Al abrir la puerta del coche, Osborn tuvo el primer encuentro con un viejo que se encontraba fuera. El momento de desconcierto que siguió le dio a Osborn una fracción de segundo para percatarse de que el viejo empuñaba una pistola y tuvo el reflejo de apoyarle la CZ en el vientre y disparar a bocajarro. Corrió la media manzana hasta el hotel y entró a toda velocidad en la sala de recepción, justo en el momento en que Anna le daba a Holt el tiro de gracia. Al verlo, Anna se volvió y disparó una ráfaga en su dirección. Sin otra alternativa, Osborn permaneció donde estaba y apretó el gatillo. El primer disparo le dio a ella en el cuello y el segundo le rozó el cráneo y la hizo girar, lanzándola de cabeza contra la silla junto a Holt.
Con las orejas aún silbándole por el estruendo de los disparos, Osborn se volvió, impulsado por una intuición.
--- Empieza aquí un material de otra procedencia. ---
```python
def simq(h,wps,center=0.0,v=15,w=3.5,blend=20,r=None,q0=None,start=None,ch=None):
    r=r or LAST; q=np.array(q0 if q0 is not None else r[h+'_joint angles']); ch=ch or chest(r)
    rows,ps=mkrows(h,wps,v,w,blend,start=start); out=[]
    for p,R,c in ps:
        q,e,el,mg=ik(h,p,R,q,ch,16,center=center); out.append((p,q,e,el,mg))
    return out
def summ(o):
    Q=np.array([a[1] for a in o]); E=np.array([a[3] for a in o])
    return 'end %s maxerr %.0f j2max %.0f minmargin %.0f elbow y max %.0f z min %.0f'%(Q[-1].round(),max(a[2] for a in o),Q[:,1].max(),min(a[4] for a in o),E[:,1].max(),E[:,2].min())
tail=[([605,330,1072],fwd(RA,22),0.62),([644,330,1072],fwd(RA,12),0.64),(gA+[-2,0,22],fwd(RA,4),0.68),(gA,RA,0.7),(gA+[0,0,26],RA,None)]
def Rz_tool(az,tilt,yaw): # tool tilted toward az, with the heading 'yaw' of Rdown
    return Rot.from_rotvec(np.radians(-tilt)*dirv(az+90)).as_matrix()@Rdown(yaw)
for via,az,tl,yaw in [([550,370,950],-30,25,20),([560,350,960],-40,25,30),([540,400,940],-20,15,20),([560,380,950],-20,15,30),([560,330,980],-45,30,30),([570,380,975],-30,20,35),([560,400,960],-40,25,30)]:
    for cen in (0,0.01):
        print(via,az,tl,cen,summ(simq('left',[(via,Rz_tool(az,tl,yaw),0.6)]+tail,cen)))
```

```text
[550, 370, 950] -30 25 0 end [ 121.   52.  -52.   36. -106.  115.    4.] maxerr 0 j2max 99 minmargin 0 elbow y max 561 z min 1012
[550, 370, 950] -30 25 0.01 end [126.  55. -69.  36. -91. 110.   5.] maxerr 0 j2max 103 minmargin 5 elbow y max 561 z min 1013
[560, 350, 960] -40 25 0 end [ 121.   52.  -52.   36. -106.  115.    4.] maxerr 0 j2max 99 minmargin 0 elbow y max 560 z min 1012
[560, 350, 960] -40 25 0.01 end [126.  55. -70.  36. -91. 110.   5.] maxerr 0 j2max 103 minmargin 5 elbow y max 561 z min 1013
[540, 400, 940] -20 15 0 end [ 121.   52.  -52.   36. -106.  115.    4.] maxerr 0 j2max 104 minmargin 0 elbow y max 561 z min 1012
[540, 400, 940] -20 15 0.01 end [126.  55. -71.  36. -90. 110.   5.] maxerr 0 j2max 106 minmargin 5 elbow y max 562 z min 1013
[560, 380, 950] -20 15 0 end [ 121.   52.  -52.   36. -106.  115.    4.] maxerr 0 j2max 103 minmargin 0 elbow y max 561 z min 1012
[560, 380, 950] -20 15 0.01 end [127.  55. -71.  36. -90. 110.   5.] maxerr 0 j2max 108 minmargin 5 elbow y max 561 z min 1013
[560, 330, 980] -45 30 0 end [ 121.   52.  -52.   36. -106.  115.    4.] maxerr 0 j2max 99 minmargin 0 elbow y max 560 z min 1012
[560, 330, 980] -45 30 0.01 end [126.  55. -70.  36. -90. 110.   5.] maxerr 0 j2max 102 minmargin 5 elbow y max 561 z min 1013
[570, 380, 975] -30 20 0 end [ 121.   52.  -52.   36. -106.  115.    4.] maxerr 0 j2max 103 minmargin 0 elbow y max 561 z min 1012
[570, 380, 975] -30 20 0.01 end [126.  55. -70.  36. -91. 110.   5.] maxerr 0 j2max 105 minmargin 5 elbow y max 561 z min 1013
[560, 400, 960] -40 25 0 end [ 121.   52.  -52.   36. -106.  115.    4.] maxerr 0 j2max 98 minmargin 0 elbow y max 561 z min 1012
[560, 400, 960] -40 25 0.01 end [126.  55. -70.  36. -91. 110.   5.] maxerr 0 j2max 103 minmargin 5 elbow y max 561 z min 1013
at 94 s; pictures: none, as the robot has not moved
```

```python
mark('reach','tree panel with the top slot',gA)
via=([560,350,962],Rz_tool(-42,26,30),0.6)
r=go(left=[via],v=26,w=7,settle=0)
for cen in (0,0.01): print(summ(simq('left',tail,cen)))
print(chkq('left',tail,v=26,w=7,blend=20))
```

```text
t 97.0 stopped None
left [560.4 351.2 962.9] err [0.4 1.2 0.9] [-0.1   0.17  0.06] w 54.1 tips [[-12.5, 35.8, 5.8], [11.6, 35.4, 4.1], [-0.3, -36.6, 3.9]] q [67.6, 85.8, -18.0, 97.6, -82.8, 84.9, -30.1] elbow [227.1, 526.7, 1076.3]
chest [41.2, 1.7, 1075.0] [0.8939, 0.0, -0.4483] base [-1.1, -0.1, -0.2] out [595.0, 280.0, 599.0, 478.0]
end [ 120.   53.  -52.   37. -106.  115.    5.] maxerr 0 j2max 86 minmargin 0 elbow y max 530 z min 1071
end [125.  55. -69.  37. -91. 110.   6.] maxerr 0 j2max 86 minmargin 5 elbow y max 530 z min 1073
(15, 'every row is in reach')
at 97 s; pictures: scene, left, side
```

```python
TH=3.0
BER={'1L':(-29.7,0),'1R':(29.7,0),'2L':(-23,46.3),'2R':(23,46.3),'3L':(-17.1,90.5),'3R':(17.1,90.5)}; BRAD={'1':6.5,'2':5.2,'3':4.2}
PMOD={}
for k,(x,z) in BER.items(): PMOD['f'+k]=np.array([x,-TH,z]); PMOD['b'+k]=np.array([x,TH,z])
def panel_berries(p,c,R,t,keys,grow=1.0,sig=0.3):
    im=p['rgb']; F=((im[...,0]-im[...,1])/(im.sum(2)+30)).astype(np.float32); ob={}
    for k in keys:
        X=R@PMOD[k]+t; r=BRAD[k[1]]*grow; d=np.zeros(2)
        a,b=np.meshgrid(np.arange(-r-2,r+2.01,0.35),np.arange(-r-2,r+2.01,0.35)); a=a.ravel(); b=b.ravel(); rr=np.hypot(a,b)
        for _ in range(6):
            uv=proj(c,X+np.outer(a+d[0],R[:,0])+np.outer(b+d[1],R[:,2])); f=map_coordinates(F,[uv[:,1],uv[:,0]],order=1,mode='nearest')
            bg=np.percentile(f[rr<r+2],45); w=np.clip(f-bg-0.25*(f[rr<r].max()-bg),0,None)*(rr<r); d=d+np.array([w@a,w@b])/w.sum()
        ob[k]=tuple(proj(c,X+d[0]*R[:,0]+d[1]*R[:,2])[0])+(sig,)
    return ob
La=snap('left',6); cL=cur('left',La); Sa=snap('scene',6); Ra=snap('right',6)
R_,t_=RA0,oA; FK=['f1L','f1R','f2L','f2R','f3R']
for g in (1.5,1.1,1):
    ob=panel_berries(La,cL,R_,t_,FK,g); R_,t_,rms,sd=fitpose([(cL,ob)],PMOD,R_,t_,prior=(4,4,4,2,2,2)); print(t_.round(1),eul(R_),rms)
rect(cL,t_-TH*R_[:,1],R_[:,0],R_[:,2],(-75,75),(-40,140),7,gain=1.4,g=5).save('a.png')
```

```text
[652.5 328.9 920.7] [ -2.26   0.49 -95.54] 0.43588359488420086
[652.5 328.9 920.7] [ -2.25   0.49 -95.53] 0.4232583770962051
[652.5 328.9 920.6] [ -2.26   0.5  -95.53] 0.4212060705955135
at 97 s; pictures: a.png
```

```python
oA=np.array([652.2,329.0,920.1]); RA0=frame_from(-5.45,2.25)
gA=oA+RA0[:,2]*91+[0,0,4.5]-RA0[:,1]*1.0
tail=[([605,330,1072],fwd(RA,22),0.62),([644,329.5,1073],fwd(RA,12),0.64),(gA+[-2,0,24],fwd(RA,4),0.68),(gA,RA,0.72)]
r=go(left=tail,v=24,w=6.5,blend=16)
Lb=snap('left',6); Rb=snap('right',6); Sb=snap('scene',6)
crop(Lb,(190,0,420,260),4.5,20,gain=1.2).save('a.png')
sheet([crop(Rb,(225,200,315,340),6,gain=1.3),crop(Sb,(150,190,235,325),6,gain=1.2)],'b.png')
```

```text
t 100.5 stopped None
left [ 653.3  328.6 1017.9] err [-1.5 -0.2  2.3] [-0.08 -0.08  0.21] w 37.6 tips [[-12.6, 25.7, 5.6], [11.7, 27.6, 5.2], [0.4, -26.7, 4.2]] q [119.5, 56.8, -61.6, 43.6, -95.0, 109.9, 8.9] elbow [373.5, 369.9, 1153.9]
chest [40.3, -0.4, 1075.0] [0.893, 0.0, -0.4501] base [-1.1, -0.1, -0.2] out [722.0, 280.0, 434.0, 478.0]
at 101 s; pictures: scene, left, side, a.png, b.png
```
En ese momento entraba Viktor por la puerta con la Kalashnikov por delante. Vio a Osborn pero no fue lo bastante rápido y Osborn le encajó tres tiros en el pecho antes de que pudiera cruzar el umbral. Durante un segundo, Viktor se quedó parado, inmóvil, sorprendido al reconocer a Osborn como autor de los disparos, sin sospechar que algo así pudiera suceder tan rápido. La mirada se trocó en expresión de incredulidad y cayó hacia atrás, intentó cogerse de la balaustrada y desapareció por las escaleras hacia la calle.
En medio del penetrante humo de los disparos flotando en el aire, Osborn vio desaparecer a Viktor, volvió adentro y miró a su alrededor. Todo parecía distorsionado, como si hubiera penetrado en una estructura extraña y sangrienta. Holt estaba tendido de lado junto a la chimenea. Anna, su asesina, yacía boca abajo, casi arrodillada junto a él. Con la falda obscenamente levantada por encima de la cintura, quedaban al descubierto unas medias ajustadas a media altura y, más arriba, un muslo carnoso y blanco. La brisa fresca que entraba por la puerta intentaba limpiarlo todo pero no lo conseguía. En el transcurso de unos instantes, Osborn había matado a tres personas, una de ellas una mujer. Intentaba encontrarle un sentido sin lograrlo. Finalmente, en la distancia, oyó las sirenas.
En ese momento, como un latigazo, recuperó la noción de tiempo real.
Un sonido metálico a su derecha fue seguido de un ruido sordo. Osborn se volvió y vio que la puerta del ascensor se abría. Con el corazón en la boca retrocedió preguntándose si le quedaban balas. De pronto asomó una figura.
– Haití -gritó intentando desesperadamente pensar en alemán, con el dedo apoyado en el gatillo y el siniestro cañón apuntando para disparar.
– ¡Osborn, por todos los cielos! ¡No dispare! -escuchó el alarido de McVey y luego los vio salir tambaleándose del ascensor, con arcadas y tosiendo, luchando para respirar aire puro. McVey y Remmer ensangrentados, con la ropa hecha jirones y apestando a humo, salieron sosteniendo a Noble, horriblemente quemado y medio inconsciente.
Osborn se dirigió a ellos sin titubear. Miró a Noble más detenidamente y no pudo dejar de hacer una mueca.
– Déjenlo en una silla. Con cuidado.
McVey tenía los ojos irritados y al acercarse a Osborn le clavó la mirada.
– Haga sonar la alarma -dijo despacio, como para asegurarse cabalmente de que le entendía-. La planta de arriba está en llamas.